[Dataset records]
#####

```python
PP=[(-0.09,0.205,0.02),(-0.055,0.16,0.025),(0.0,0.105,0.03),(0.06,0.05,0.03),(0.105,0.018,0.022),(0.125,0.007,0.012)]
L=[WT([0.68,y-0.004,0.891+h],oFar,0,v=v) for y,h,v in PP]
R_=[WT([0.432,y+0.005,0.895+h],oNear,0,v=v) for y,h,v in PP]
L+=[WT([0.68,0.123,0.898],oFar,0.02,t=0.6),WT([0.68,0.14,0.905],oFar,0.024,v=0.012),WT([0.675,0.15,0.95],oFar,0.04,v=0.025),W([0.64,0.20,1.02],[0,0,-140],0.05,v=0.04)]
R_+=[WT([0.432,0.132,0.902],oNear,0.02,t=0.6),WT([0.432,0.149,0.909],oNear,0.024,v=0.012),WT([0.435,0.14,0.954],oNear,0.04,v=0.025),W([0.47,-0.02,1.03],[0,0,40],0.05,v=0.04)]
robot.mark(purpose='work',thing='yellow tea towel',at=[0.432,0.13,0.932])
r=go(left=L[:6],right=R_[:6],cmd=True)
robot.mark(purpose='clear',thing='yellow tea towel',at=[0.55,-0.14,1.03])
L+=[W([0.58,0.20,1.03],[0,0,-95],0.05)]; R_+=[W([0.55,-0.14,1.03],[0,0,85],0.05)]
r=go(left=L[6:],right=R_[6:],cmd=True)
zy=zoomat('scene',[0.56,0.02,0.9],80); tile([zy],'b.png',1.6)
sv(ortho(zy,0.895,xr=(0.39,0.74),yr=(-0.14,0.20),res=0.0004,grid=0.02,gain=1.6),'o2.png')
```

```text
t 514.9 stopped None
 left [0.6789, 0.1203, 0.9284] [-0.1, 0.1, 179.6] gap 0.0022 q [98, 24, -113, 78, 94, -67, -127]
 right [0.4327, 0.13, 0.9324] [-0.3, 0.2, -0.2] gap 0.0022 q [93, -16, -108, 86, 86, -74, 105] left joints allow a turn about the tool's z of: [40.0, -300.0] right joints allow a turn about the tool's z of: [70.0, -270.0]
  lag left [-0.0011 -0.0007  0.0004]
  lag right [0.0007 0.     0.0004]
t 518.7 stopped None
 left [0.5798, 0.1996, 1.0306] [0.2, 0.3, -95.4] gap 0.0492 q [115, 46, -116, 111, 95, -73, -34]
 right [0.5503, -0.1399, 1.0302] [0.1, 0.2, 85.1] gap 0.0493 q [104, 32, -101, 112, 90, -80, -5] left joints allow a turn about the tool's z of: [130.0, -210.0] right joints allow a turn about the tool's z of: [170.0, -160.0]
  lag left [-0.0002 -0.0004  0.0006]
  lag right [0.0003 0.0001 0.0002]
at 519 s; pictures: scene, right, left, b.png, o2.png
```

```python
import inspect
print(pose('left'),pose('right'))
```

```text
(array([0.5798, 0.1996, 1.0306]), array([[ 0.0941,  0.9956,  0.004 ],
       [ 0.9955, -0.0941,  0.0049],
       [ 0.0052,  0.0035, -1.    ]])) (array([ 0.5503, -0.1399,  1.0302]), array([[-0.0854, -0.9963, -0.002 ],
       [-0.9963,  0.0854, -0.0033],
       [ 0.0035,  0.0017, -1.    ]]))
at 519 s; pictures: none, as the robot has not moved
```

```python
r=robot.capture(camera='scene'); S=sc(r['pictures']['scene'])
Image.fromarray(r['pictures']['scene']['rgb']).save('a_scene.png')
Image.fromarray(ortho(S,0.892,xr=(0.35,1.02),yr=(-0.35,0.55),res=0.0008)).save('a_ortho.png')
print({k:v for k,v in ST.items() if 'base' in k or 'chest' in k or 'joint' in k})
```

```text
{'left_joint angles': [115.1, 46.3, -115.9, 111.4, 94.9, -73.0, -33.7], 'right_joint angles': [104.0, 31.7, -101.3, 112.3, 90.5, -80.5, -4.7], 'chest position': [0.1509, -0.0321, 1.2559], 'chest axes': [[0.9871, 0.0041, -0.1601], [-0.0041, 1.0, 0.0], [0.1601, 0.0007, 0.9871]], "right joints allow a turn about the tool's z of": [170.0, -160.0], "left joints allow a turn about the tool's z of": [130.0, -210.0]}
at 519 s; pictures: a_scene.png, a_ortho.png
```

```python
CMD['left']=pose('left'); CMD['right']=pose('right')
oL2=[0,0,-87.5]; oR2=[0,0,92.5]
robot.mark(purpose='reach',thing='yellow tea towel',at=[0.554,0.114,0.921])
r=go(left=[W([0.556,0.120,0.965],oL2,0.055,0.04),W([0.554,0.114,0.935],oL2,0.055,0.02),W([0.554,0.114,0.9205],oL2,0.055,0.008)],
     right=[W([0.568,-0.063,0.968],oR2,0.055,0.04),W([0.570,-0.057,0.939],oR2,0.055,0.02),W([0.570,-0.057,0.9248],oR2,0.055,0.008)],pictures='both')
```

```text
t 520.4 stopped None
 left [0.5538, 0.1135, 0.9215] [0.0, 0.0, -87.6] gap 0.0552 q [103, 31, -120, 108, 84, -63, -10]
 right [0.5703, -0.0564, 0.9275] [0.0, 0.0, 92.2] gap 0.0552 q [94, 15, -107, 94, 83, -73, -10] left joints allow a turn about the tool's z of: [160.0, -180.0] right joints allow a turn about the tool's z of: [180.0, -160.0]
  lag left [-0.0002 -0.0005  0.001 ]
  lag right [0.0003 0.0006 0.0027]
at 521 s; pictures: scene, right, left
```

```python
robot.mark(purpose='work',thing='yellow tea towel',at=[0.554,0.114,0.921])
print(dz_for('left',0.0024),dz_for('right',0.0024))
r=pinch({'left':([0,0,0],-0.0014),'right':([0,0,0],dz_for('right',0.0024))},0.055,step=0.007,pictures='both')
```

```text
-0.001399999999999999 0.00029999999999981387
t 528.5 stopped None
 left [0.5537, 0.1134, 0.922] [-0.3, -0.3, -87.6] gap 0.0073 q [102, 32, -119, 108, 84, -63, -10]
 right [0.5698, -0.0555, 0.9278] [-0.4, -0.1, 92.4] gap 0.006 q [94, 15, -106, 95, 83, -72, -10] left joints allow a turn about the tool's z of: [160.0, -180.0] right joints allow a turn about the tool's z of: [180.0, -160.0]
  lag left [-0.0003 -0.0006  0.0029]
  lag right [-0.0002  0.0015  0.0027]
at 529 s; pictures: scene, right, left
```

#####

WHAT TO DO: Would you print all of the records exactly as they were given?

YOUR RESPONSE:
```python
PP=[(-0.09,0.205,0.02),(-0.055,0.16,0.025),(0.0,0.105,0.03),(0.06,0.05,0.03),(0.105,0.018,0.022),(0.125,0.007,0.012)]
L=[WT([0.68,y-0.004,0.891+h],oFar,0,v=v) for y,h,v in PP]
R_=[WT([0.432,y+0.005,0.895+h],oNear,0,v=v) for y,h,v in PP]
L+=[WT([0.68,0.123,0.898],oFar,0.02,t=0.6),WT([0.68,0.14,0.905],oFar,0.024,v=0.012),WT([0.675,0.15,0.95],oFar,0.04,v=0.025),W([0.64,0.20,1.02],[0,0,-140],0.05,v=0.04)]
R_+=[WT([0.432,0.132,0.902],oNear,0.02,t=0.6),WT([0.432,0.149,0.909],oNear,0.024,v=0.012),WT([0.435,0.14,0.954],oNear,0.04,v=0.025),W([0.47,-0.02,1.03],[0,0,40],0.05,v=0.04)]
robot.mark(purpose='work',thing='yellow tea towel',at=[0.432,0.13,0.932])
r=go(left=L[:6],right=R_[:6],cmd=True)
robot.mark(purpose='clear',thing='yellow tea towel',at=[0.55,-0.14,1.03])
L+=[W([0.58,0.20,1.03],[0,0,-95],0.05)]; R_+=[W([0.55,-0.14,1.03],[0,0,85],0.05)]
r=go(left=L[6:],right=R_[6:],cmd=True)
zy=zoomat('scene',[0.56,0.02,0.9],80); tile([zy],'b.png',1.6)
sv(ortho(zy,0.895,xr=(0.39,0.74),yr=(-0.14,0.20),res=0.0004,grid=0.02,gain=1.6),'o2.png')
```

```text
t 514.9 stopped None
 left [0.6789, 0.1203, 0.9284] [-0.1, 0.1, 179.6] gap 0.0022 q [98, 24, -113, 78, 94, -67, -127]
 right [0.4327, 0.13, 0.9324] [-0.3, 0.2, -0.2] gap 0.0022 q [93, -16, -108, 86, 86, -74, 105] left joints allow a turn about the tool's z of: [40.0, -300.0] right joints allow a turn about the tool's z of: [70.0, -270.0]
  lag left [-0.0011 -0.0007  0.0004]
  lag right [0.0007 0.     0.0004]
t 518.7 stopped None
 left [0.5798, 0.1996, 1.0306] [0.2, 0.3, -95.4] gap 0.0492 q [115, 46, -116, 111, 95, -73, -34]
 right [0.5503, -0.1399, 1.0302] [0.1, 0.2, 85.1] gap 0.0493 q [104, 32, -101, 112, 90, -80, -5] left joints allow a turn about the tool's z of: [130.0, -210.0] right joints allow a turn about the tool's z of: [170.0, -160.0]
  lag left [-0.0002 -0.0004  0.0006]
  lag right [0.0003 0.0001 0.0002]
at 519 s; pictures: scene, right, left, b.png, o2.png
```

```python
import inspect
print(pose('left'),pose('right'))
```

```text
(array([0.5798, 0.1996, 1.0306]), array([[ 0.0941,  0.9956,  0.004 ],
       [ 0.9955, -0.0941,  0.0049],
       [ 0.0052,  0.0035, -1.    ]])) (array([ 0.5503, -0.1399,  1.0302]), array([[-0.0854, -0.9963, -0.002 ],
       [-0.9963,  0.0854, -0.0033],
       [ 0.0035,  0.0017, -1.    ]]))
at 519 s; pictures: none, as the robot has not moved
```

```python
r=robot.capture(camera='scene'); S=sc(r['pictures']['scene'])
Image.fromarray(r['pictures']['scene']['rgb']).save('a_scene.png')
Image.fromarray(ortho(S,0.892,xr=(0.35,1.02),yr=(-0.35,0.55),res=0.0008)).save('a_ortho.png')
print({k:v for k,v in ST.items() if 'base' in k or 'chest' in k or 'joint' in k})
```

```text
{'left_joint angles': [115.1, 46.3, -115.9, 111.4, 94.9, -73.0, -33.7], 'right_joint angles': [104.0, 31.7, -101.3, 112.3, 90.5, -80.5, -4.7], 'chest position': [0.1509, -0.0321, 1.2559], 'chest axes': [[0.9871, 0.0041, -0.1601], [-0.0041, 1.0, 0.0], [0.1601, 0.0007, 0.9871]], "right joints allow a turn about the tool's z of": [170.0, -160.0], "left joints allow a turn about the tool's z of": [130.0, -210.0]}
at 519 s; pictures: a_scene.png, a_ortho.png
```

```python
CMD['left']=pose('left'); CMD['right']=pose('right')
oL2=[0,0,-87.5]; oR2=[0,0,92.5]
robot.mark(purpose='reach',thing='yellow tea towel',at=[0.554,0.114,0.921])
r=go(left=[W([0.556,0.120,0.965],oL2,0.055,0.04),W([0.554,0.114,0.935],oL2,0.055,0.02),W([0.554,0.114,0.9205],oL2,0.055,0.008)],
     right=[W([0.568,-0.063,0.968],oR2,0.055,0.04),W([0.570,-0.057,0.939],oR2,0.055,0.02),W([0.570,-0.057,0.9248],oR2,0.055,0.008)],pictures='both')
```

```text
t 520.4 stopped None
 left [0.5538, 0.1135, 0.9215] [0.0, 0.0, -87.6] gap 0.0552 q [103, 31, -120, 108, 84, -63, -10]
 right [0.5703, -0.0564, 0.9275] [0.0, 0.0, 92.2] gap 0.0552 q [94, 15, -107, 94, 83, -73, -10] left joints allow a turn about the tool's z of: [160.0, -180.0] right joints allow a turn about the tool's z of: [180.0, -160.0]
  lag left [-0.0002 -0.0005  0.001 ]
  lag right [0.0003 0.0006 0.0027]
at 521 s; pictures: scene, right, left
```

```python
robot.mark(purpose='work',thing='yellow tea towel',at=[0.554,0.114,0.921])
print(dz_for('left',0.0024),dz_for('right',0.0024))
r=pinch({'left':([0,0,0],-0.0014),'right':([0,0,0],dz_for('right',0.0024))},0.055,step=0.007,pictures='both')
```

```text
-0.001399999999999999 0.00029999999999981387
t 528.5 stopped None
 left [0.5537, 0.1134, 0.922] [-0.3, -0.3, -87.6] gap 0.0073 q [102, 32, -119, 108, 84, -63, -10]
 right [0.5698, -0.0555, 0.9278] [-0.4, -0.1, 92.4] gap 0.006 q [94, 15, -106, 95, 83, -72, -10] left joints allow a turn about the tool's z of: [160.0, -180.0] right joints allow a turn about the tool's z of: [180.0, -160.0]
  lag left [-0.0003 -0.0006  0.0029]
  lag right [-0.0002  0.0015  0.0027]
at 529 s; pictures: scene, right, left
```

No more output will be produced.